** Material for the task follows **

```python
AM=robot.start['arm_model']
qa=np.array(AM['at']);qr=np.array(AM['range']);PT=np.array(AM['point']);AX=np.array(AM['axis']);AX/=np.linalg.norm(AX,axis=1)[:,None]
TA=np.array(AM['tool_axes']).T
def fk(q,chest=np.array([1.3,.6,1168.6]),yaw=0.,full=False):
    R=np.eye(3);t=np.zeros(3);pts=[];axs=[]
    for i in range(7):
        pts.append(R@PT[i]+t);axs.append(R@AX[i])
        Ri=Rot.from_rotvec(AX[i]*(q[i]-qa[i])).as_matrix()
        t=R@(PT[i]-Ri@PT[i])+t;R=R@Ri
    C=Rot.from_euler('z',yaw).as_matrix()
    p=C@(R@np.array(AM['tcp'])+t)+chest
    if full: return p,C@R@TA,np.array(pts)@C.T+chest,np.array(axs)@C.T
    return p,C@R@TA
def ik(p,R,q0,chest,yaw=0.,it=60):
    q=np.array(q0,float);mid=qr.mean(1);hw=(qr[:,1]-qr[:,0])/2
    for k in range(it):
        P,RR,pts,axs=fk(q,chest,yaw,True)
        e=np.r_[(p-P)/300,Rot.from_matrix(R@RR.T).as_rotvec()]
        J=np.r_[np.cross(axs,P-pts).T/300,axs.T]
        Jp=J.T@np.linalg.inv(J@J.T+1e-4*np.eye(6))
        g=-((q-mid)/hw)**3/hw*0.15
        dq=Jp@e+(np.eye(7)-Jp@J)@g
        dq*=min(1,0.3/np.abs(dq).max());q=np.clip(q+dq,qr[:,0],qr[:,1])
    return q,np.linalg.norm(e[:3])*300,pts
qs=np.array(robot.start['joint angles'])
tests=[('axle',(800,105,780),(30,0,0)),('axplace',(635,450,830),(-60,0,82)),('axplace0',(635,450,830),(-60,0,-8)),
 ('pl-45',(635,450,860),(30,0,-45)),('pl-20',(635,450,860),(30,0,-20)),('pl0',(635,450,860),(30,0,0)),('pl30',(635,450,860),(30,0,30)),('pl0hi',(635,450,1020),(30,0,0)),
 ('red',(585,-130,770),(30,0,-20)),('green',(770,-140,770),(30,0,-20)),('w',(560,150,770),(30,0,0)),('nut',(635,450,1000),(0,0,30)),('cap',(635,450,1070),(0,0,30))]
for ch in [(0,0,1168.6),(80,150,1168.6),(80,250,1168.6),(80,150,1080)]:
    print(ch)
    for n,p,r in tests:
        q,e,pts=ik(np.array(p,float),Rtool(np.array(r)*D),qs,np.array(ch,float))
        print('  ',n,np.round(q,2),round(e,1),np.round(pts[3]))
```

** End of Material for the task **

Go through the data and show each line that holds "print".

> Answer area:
    print(ch)
        print('  ',n,np.round(q,2),round(e,1),np.round(pts[3]))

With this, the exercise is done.